1 magnetic calibration, Hard-iron effects, Soft-iron effects – PNI FieldForce Trax User Manual
Page 17: Temperature effects, Magnetic calibration
PNI Sensor Corporation
DOC#1016505 r06
TRAX User Manual
Page 13
5.1
Magnetic Calibration
Two fundamental types of magnetic distortion exist: hard-iron and soft-iron. These are
discussed in the following paragraphs, plus a discussion on how temperature also affects
magnetic fields and other considerations. For more information on magnetic distortion and
calibration, see PNI’s white paper “Local Magnetic Distortion Effects on 3-Axis
Compassing” at PNI’s website
Hard-Iron Effects
Hard-iron distortions are caused by permanent magnets and magnetized objects in
close proximity to the sensors. These distortions add or subtract a fixed component to
each axis of the magnetic field reading. Hard-iron distortions usually are unchanging
and in a constant location relative to the sensors, for all heading orientations.
Soft-Iron Effects
Magnetically “soft” materials effectively bend the magnetic field near them. These
materials have a high magnetic permeability, meaning they easily serve as a path for
magnetic field lines. Unlike hard-iron effects, soft-iron effects do not increase or
decrease the total field in the area. However, the effect of the soft-iron distortion
changes as the host system’s orientation changes. Because of this, it is more difficult
to compensate for soft-iron materials.
Temperature Effects
While the hard-iron and soft-iron distortion of a system may remain quite stable over
time, normally the distortion signature will change over temperature. As a general
rule, the hard-iron component will change 1% per 10°C temperature change. Exactly
how this affects heading depends on several factors, most notably the hard-iron
component of the system and the inclination, or dip angle.

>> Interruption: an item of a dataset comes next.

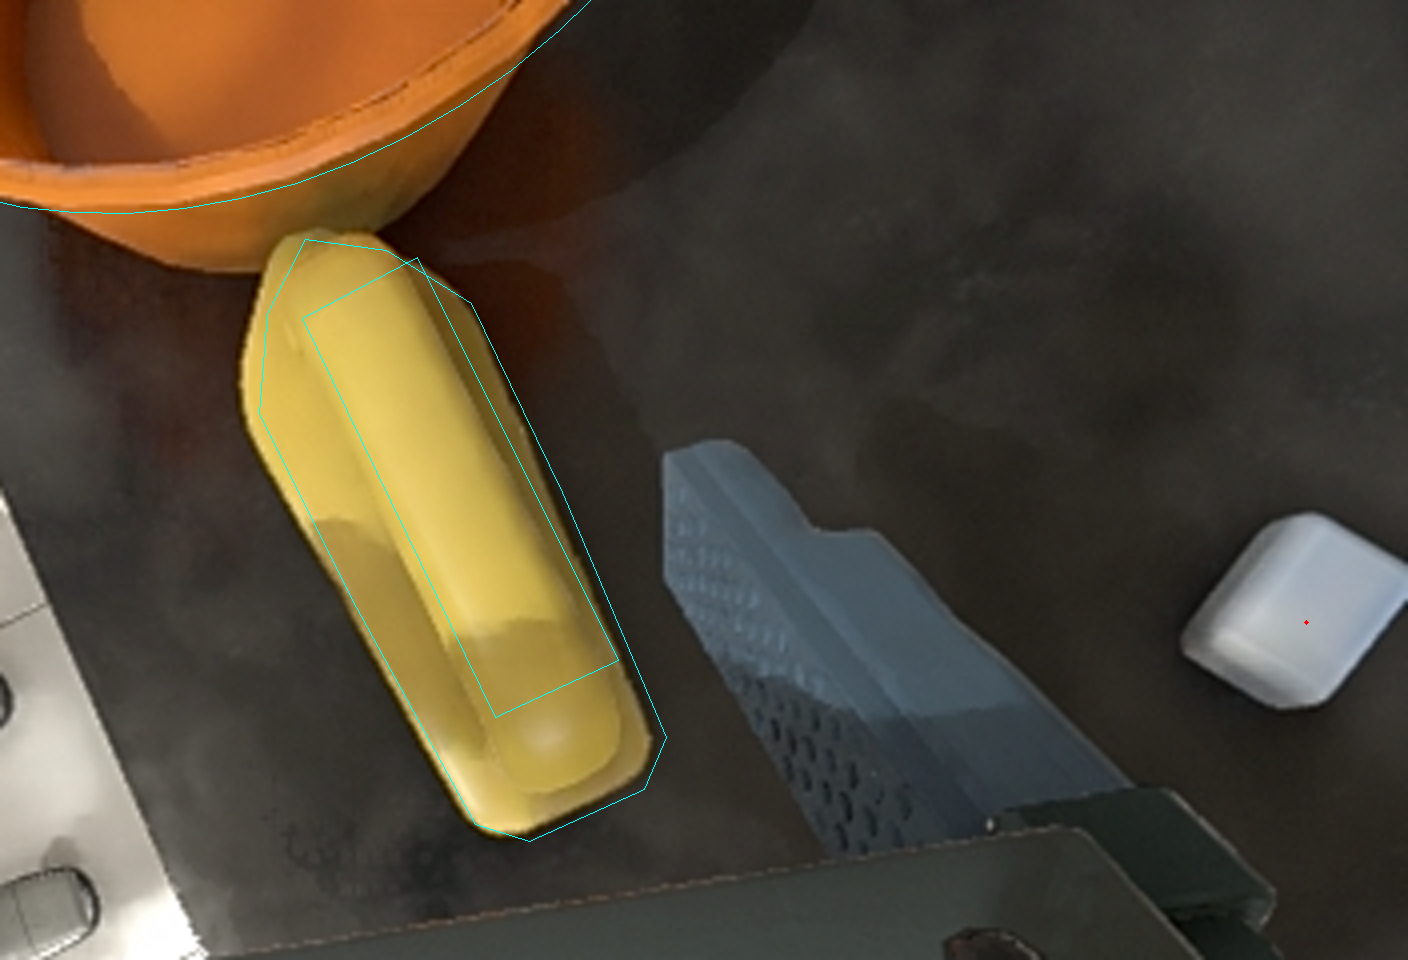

Consider the example of a host system with a 100 µT hard-iron component. This is a
fairly large hard-iron component, but not completely uncommon. A 10°C
temperature change will alter the magnetic field by ~1 µT in the direction of the hard-
iron component. Around San Francisco, with an inclination of ~60°, this results in up
to a couple of degrees of heading change over 10°C.

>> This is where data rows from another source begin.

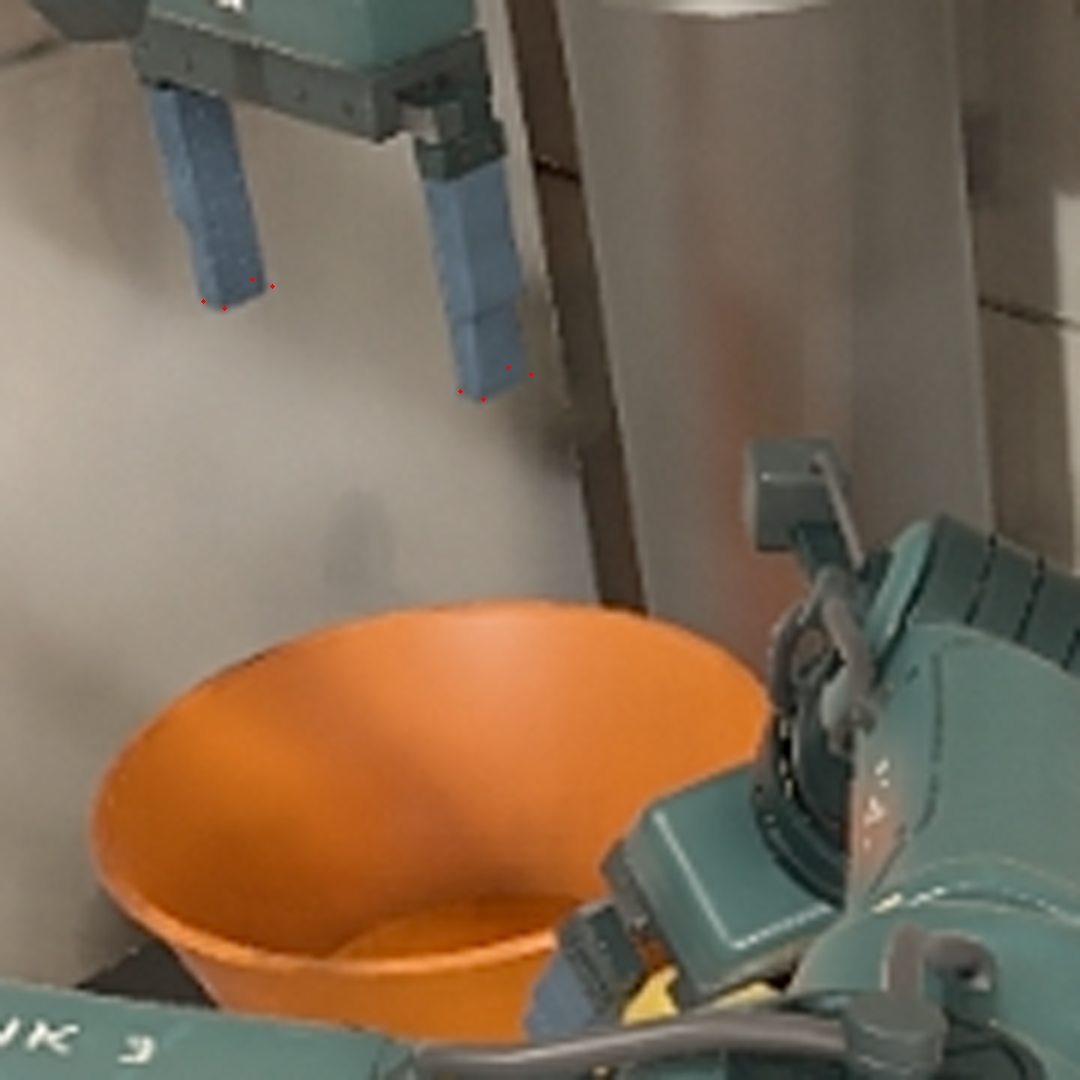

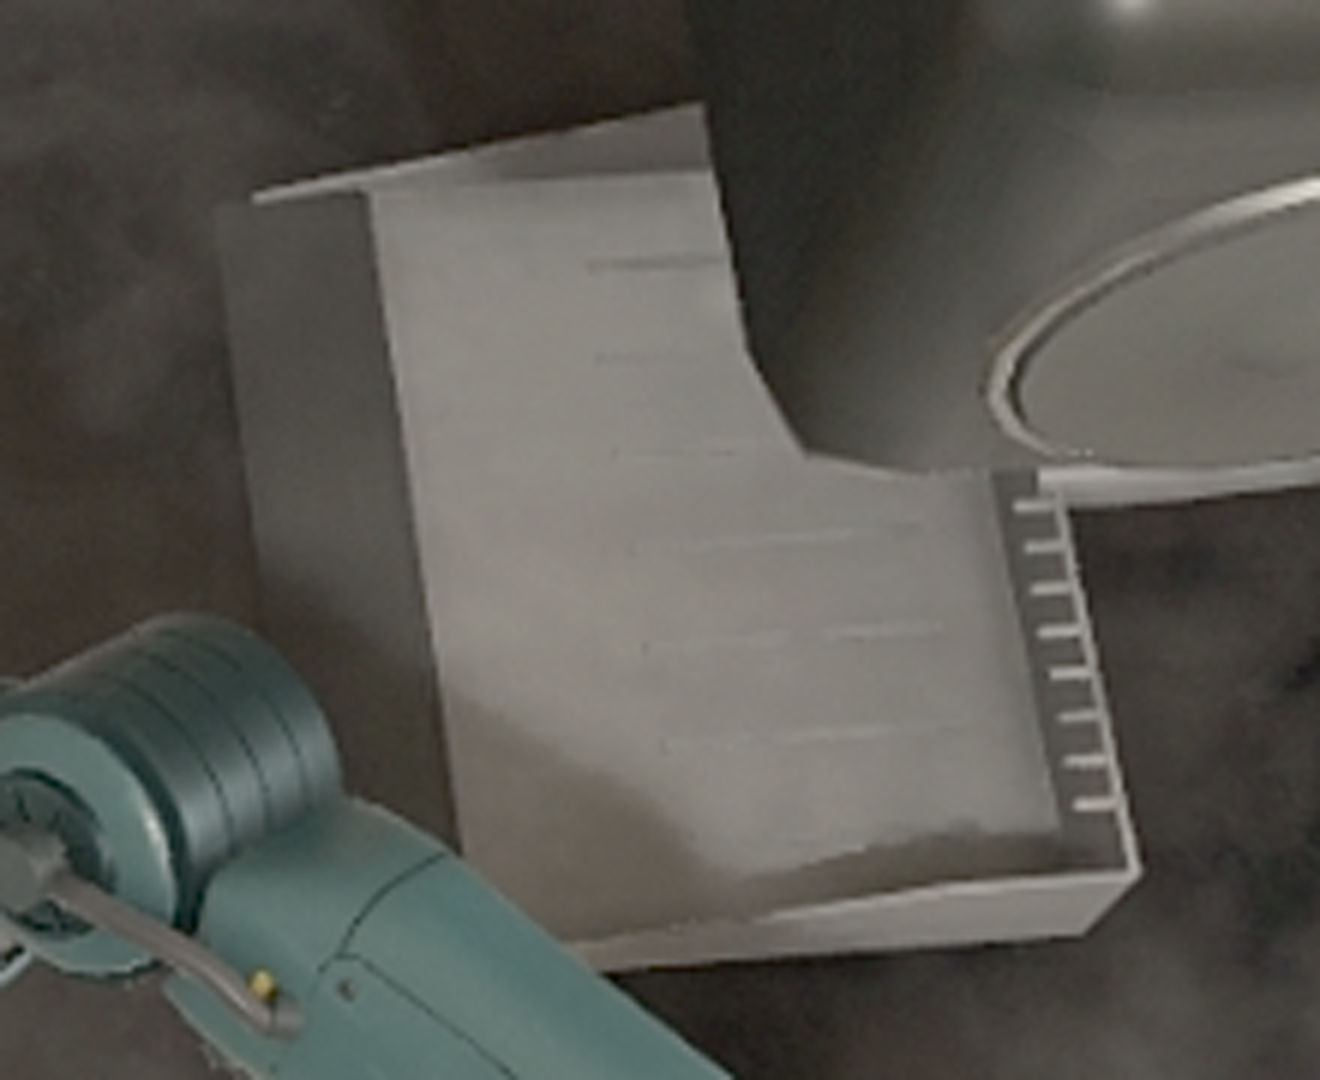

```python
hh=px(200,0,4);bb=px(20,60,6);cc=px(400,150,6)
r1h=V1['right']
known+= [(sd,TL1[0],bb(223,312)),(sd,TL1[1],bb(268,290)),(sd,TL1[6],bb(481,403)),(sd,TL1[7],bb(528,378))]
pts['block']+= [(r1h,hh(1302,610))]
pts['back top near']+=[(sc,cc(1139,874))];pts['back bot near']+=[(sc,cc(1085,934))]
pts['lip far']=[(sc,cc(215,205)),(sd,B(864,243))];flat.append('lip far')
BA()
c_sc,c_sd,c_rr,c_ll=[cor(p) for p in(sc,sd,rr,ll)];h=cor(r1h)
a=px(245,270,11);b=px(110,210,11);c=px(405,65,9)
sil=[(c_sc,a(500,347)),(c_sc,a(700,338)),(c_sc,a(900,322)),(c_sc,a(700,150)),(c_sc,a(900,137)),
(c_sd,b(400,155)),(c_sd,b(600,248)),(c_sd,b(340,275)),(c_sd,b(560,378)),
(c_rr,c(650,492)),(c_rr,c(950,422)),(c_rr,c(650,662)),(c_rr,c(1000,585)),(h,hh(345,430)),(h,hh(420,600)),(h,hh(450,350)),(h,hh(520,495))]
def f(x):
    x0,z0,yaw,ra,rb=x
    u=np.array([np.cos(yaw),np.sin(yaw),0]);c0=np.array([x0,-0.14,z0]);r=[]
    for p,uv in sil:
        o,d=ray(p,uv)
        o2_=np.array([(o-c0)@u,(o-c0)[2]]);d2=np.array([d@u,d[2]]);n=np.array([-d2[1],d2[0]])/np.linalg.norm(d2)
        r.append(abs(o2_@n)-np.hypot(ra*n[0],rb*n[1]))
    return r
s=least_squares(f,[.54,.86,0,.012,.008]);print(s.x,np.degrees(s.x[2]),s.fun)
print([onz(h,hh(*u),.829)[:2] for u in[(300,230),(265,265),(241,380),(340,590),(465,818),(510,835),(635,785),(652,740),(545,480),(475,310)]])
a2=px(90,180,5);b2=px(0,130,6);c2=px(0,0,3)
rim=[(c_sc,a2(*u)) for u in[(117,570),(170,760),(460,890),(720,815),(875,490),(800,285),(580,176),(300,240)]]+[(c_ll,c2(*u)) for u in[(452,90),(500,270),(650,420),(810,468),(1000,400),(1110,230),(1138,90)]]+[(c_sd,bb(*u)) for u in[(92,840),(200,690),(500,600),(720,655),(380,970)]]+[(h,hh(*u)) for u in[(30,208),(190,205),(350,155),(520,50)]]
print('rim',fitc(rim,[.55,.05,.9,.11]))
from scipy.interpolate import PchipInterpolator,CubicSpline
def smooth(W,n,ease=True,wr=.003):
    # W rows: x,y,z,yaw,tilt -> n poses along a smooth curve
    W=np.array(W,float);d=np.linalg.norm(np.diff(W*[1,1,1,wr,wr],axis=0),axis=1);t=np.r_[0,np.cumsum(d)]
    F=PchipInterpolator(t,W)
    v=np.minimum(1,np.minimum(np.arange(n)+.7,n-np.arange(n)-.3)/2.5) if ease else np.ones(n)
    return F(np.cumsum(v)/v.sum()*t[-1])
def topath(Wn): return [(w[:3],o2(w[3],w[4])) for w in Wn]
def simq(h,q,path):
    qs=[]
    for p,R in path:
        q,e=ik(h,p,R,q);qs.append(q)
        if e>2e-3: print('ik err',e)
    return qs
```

Consequently, no matter how stable a compass is over temperature, it is wise to
recalibrate over temperature since the magnetic signature of the host system will
change over temperature. The TRAX helps accommodate this issue by allowing the
user to save up to 8 sets of magnetic calibration coefficient sets, so different
calibration coefficients can be generated and loaded at different temperatures.